Authors: Cristian Mihai
After
that, I packed my bags and left the city, the country, the continent. I tried
to put as much distance between me and her.
That
was ten years ago, and it was the last time I saw Alexandra, my beautiful and
tender dream.
A
long time ago, when I was a kid, I used to keep a diary. And every night,
before I would go to bed, I would write down everything that had happened to me
during that day. And I pretended to write a letter to a friend, someone named
Dexter. That’s how you got your name, my friend.

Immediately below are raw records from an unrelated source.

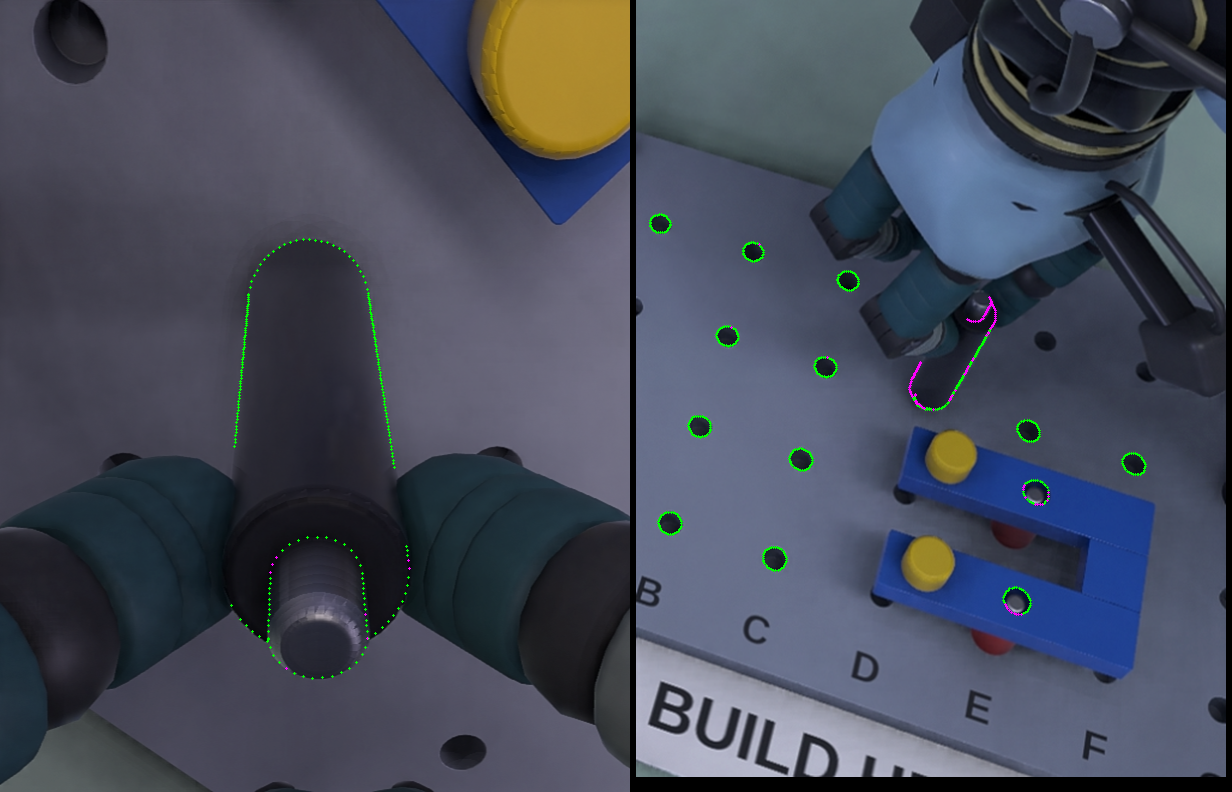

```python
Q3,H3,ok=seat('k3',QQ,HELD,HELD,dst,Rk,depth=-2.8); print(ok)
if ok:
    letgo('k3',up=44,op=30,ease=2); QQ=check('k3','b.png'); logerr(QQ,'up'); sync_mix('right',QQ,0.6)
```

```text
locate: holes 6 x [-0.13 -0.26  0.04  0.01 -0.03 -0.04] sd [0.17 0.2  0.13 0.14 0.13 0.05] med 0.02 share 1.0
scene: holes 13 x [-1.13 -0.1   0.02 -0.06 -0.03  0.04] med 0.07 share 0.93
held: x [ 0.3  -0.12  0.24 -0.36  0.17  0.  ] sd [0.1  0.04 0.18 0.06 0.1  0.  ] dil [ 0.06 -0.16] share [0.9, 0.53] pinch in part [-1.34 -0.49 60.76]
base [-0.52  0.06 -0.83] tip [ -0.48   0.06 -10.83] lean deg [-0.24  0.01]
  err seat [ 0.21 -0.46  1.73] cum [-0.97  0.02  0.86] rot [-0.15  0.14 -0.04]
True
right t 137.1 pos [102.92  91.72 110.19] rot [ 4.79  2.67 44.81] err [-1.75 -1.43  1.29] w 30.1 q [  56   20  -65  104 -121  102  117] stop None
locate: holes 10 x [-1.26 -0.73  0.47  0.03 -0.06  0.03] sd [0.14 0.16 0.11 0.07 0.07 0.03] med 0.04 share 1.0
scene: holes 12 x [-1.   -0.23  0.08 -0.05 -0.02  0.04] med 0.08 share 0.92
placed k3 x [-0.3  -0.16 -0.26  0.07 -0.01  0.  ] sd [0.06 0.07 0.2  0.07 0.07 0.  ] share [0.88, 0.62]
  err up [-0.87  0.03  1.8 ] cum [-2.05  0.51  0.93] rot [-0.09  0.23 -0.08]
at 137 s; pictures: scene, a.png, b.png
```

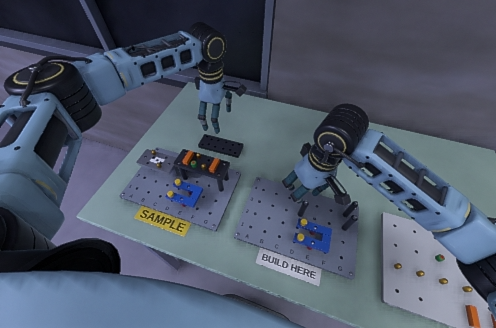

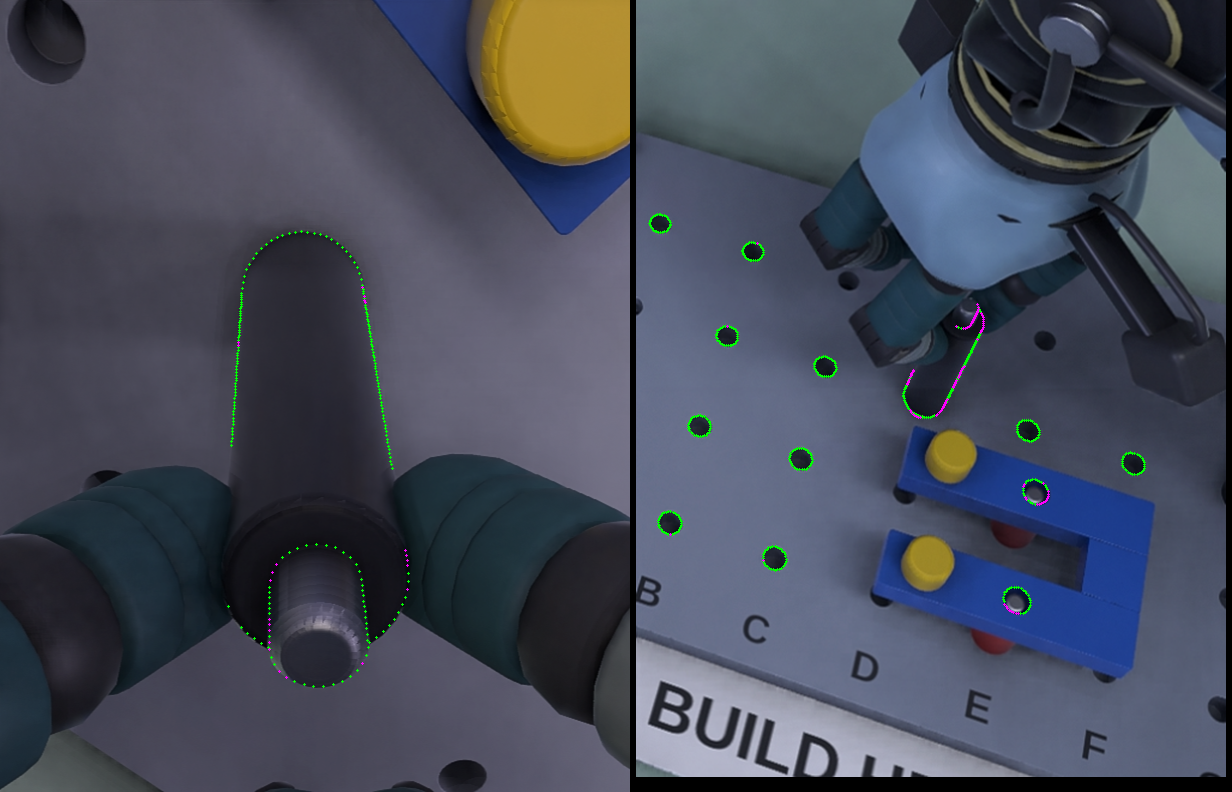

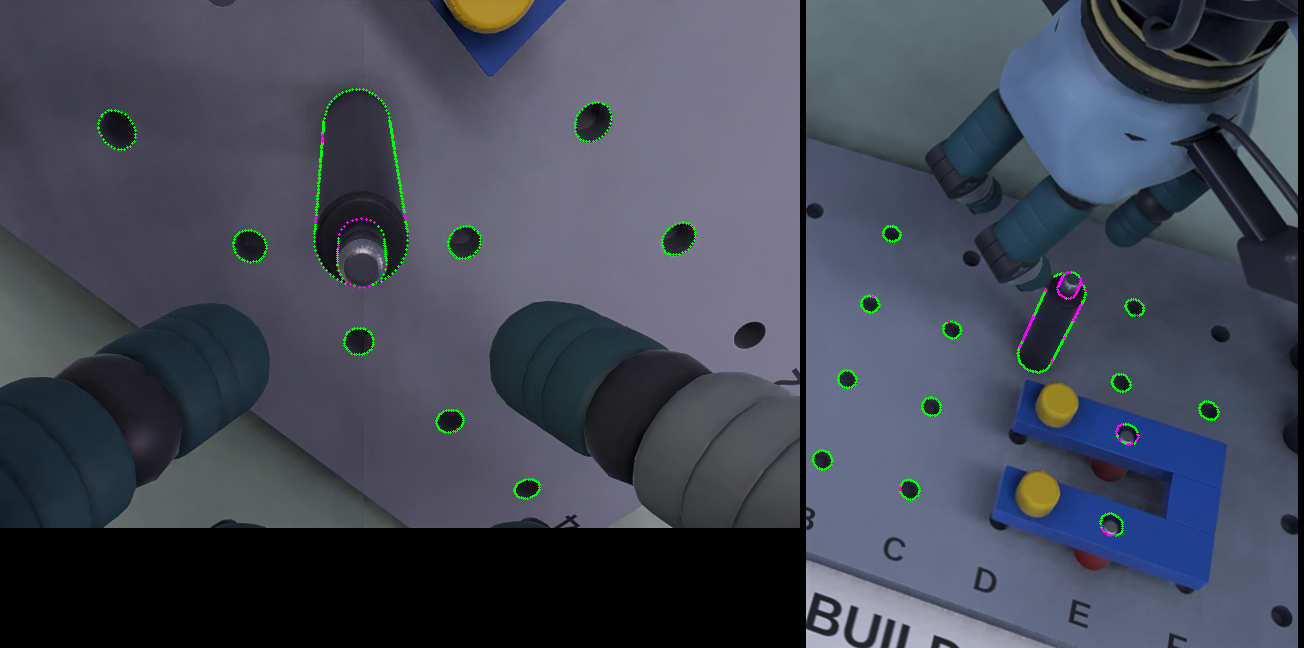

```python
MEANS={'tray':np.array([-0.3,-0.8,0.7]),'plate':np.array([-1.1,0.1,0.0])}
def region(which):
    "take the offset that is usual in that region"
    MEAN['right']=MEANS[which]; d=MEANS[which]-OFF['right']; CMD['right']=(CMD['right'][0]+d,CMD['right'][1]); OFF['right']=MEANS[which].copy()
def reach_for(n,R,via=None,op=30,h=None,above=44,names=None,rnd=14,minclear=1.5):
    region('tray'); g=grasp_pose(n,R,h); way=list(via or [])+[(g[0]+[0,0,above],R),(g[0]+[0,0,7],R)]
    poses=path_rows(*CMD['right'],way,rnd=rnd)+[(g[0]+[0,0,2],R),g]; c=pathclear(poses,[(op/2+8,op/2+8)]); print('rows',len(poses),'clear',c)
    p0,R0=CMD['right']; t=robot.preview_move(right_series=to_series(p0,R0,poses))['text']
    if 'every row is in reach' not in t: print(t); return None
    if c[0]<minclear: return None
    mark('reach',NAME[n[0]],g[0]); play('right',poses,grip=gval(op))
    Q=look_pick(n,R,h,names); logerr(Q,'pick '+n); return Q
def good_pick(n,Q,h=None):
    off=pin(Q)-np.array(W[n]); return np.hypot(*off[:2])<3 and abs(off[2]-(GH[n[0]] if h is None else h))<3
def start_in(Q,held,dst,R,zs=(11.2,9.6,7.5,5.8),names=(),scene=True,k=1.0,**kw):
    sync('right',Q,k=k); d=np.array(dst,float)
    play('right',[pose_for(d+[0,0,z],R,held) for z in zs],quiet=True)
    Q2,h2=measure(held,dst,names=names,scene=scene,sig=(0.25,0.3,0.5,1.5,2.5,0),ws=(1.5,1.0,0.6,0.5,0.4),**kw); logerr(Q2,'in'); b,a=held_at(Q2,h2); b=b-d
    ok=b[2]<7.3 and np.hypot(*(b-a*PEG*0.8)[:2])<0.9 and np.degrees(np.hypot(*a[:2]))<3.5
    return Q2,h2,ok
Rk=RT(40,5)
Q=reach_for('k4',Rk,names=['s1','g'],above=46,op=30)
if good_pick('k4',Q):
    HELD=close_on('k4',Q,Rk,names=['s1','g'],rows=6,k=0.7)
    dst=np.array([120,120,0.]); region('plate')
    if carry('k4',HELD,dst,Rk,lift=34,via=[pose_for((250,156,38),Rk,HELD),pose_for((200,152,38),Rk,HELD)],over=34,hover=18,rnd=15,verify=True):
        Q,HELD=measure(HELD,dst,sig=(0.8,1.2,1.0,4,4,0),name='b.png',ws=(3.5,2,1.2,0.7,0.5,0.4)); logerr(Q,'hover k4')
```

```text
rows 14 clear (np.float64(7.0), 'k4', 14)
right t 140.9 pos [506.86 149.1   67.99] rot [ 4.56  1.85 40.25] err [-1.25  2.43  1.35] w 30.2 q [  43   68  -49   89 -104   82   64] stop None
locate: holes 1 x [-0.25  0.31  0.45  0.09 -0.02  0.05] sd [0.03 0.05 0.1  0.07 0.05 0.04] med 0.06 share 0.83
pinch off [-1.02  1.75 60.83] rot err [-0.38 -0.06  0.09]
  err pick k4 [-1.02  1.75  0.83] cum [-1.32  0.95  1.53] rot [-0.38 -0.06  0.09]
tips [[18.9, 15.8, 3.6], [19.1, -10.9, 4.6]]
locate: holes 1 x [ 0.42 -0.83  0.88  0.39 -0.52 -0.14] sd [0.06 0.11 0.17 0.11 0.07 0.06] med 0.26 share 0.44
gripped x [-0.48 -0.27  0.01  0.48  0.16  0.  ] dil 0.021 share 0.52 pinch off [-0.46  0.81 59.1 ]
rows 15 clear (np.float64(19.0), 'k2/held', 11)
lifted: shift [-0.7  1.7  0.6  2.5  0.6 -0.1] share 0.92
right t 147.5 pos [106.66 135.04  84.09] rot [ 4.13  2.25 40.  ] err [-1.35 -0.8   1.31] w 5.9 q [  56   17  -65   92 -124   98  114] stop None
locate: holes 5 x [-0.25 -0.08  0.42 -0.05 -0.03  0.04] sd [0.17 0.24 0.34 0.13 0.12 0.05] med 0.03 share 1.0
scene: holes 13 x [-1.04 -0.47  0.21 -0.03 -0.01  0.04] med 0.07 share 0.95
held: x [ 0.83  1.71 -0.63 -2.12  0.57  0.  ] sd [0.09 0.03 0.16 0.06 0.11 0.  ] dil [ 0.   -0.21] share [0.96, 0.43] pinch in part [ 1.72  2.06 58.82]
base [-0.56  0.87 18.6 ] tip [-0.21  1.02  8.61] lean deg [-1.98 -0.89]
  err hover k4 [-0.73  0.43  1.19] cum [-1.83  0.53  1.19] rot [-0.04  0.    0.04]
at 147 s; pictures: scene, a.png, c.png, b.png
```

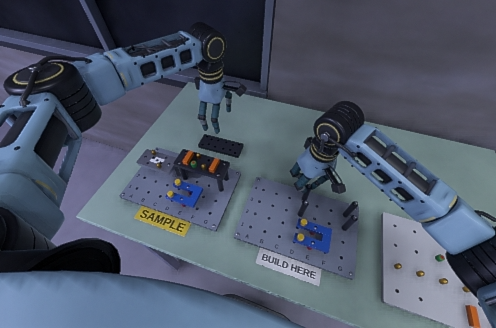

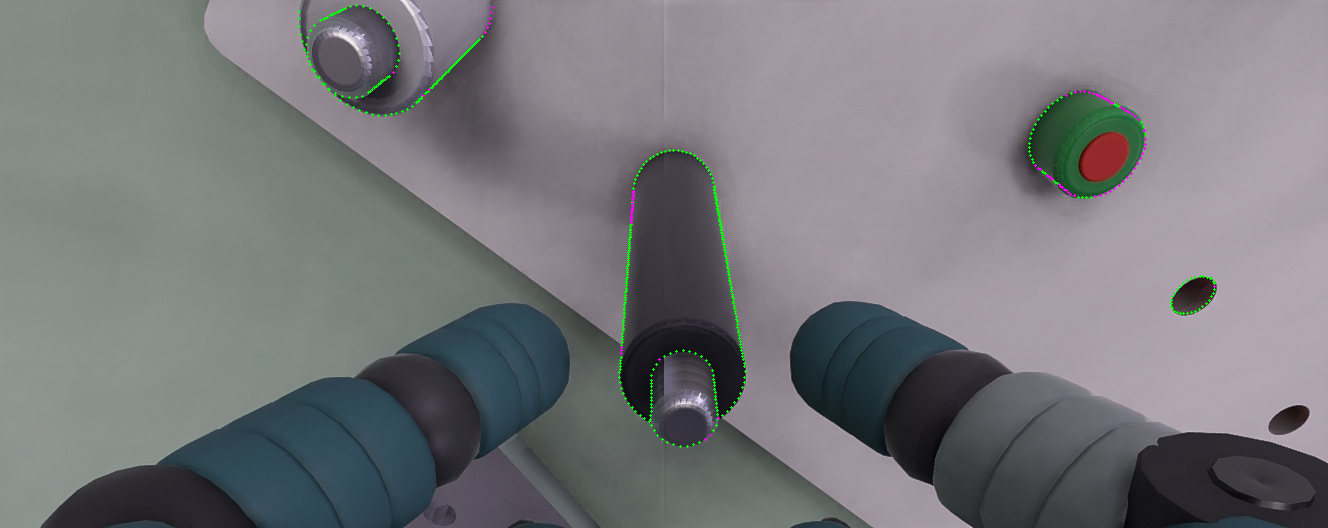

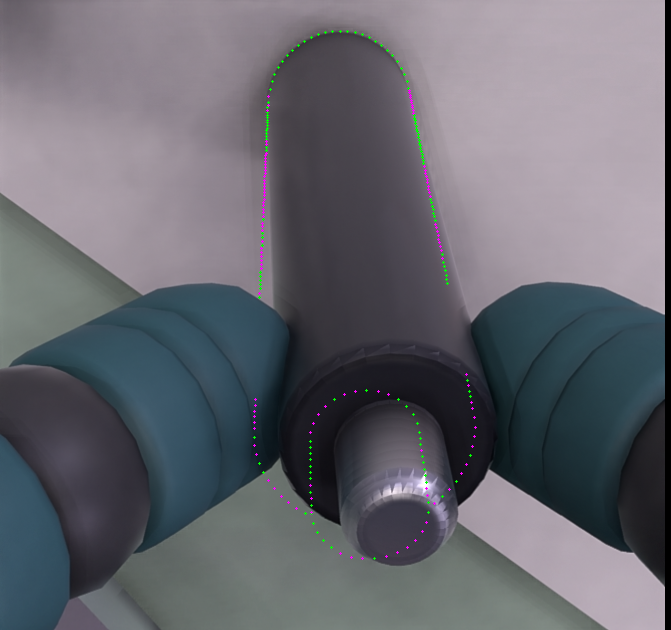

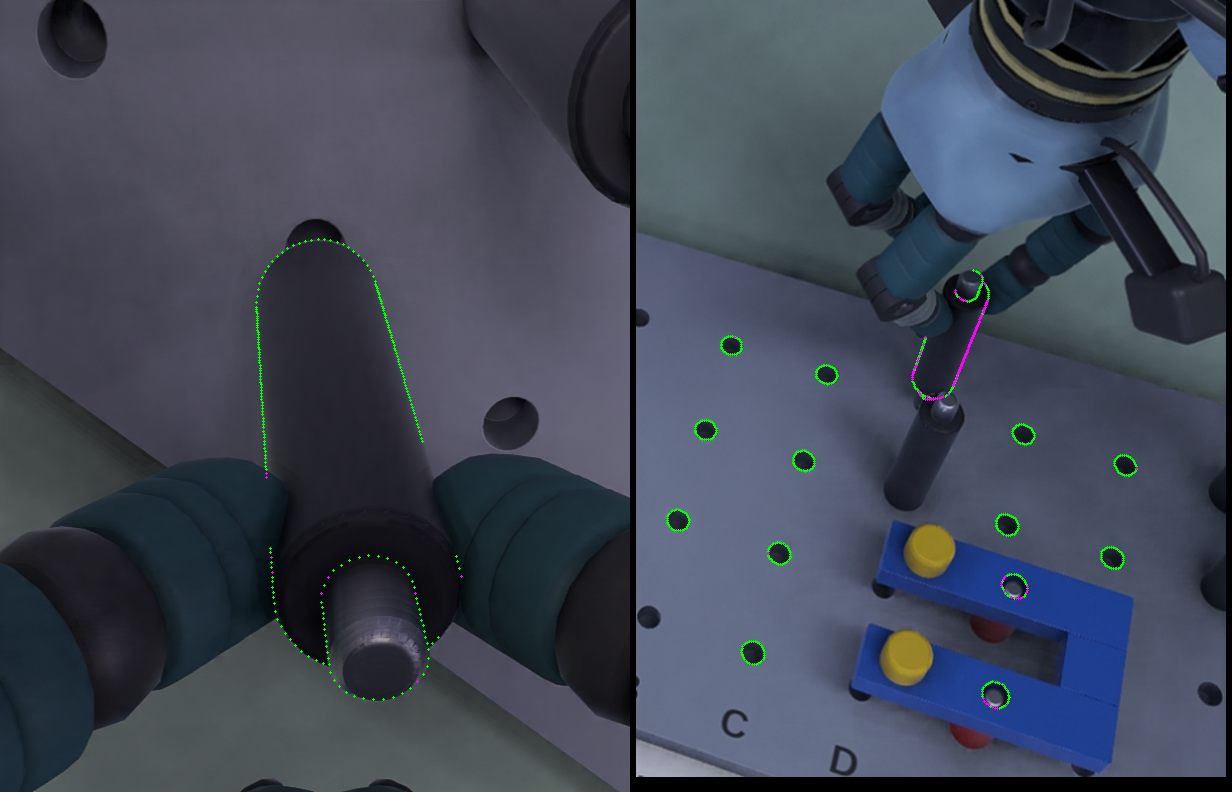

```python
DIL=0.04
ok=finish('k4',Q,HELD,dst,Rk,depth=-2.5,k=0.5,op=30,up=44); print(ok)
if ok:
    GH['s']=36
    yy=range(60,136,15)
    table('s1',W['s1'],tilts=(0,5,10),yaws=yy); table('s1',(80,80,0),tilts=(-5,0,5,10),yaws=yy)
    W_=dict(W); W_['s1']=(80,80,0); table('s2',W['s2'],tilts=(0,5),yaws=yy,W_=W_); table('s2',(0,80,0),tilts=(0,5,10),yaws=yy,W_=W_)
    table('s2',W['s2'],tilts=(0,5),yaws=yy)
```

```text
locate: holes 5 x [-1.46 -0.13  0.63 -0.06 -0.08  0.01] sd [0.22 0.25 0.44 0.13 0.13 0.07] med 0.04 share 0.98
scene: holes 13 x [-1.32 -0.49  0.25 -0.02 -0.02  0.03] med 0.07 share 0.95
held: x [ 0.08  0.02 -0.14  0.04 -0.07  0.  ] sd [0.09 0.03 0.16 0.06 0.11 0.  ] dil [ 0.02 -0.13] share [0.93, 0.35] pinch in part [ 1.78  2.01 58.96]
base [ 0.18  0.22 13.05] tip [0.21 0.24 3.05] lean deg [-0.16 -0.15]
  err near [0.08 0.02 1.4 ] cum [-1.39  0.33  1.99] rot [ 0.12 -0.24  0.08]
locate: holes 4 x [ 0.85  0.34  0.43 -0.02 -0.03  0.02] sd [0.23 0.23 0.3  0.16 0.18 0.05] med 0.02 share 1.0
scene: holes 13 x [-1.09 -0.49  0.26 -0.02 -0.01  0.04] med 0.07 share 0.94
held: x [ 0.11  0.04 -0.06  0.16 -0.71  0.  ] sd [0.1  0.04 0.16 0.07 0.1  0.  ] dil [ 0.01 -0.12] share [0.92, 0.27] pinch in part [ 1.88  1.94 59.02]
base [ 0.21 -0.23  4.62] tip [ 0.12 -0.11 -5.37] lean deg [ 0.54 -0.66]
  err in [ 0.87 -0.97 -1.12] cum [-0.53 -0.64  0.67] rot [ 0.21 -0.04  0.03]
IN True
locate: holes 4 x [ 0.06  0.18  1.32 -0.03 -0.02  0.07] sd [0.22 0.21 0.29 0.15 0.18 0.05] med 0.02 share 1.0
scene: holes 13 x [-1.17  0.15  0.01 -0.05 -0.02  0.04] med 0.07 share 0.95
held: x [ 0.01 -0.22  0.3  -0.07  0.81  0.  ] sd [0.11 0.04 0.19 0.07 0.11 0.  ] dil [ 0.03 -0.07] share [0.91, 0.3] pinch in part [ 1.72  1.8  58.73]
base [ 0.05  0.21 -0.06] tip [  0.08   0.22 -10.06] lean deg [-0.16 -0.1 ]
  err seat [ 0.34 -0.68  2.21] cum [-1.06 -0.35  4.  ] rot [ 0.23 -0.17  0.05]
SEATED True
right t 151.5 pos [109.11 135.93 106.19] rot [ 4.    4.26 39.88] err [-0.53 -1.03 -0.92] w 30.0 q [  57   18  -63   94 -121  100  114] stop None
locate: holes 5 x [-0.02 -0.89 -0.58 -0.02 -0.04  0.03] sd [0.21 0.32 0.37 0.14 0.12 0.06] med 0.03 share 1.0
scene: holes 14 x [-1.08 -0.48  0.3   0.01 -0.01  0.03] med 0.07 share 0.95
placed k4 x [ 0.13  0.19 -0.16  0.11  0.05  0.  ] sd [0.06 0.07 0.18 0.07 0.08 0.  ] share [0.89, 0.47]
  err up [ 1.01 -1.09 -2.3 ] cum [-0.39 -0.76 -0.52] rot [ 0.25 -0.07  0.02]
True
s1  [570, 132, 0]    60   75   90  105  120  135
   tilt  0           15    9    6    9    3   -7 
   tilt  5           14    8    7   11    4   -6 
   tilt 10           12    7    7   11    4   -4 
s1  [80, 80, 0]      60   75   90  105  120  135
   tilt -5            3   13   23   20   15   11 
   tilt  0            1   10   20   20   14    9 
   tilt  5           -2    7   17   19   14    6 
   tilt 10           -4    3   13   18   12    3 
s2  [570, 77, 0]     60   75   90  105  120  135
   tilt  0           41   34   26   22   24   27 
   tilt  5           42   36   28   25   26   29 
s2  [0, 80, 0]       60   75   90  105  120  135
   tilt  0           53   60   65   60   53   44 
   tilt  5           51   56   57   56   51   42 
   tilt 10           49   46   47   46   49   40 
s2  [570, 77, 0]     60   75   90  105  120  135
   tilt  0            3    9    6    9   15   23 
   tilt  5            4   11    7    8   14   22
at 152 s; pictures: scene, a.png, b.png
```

How pathetic am I? I have to
write a stupid letter addressed to no one, because I can pay people to smile, I
can pay them to listen, but I can’t pay them to care. I am worth several
million dollars, Dexter, and even though you don’t exist, you’re the closest
thing to a real friend I ever had. After one month of writing daily, I gave
up. I’m just lazy, I guess, or maybe I found no use to writing down the events
in my life as they happened.
To
be honest, I completely forgot about that diary until a few days ago, when I
stumbled upon it in one of the drawers of my desk. I thought that it couldn’t
do much harm if I read it. And so I found out that I couldn’t remember the
events that I, in my own handwriting, had described. Of course, I was able to assemble
a vague illusion of those memories, in a way you’d put together a puzzle. I
took certain elements from memories that were still vivid inside my head; the
way I used to look like when I was a small kid, the places that were described,
the people that I had described, but in the way I remembered them, slightly different
from how they were described in my diary. After a few minutes spent on playing
and replaying and changing my memories as to follow the precise order in which
those small glimpses of my own life had been written down, I felt almost
content with the end product. There was a gentle, fog like perception that
mingled with what I thought of as being a distant reality, but it felt that
those words and what they described still belonged to me.
The
next day I started reading the diary again. And I realized those words, places,
events, and memories were no longer mine. They were cold and empty, just words,
and no matter how much I tried to put the events back together, they still felt
alien, as if they had never belonged to me in the first place.
This
is what Alexandra has become to me. It’s been more than ten years since I last
saw her, and all I can remember are her blue eyes and her long, black hair.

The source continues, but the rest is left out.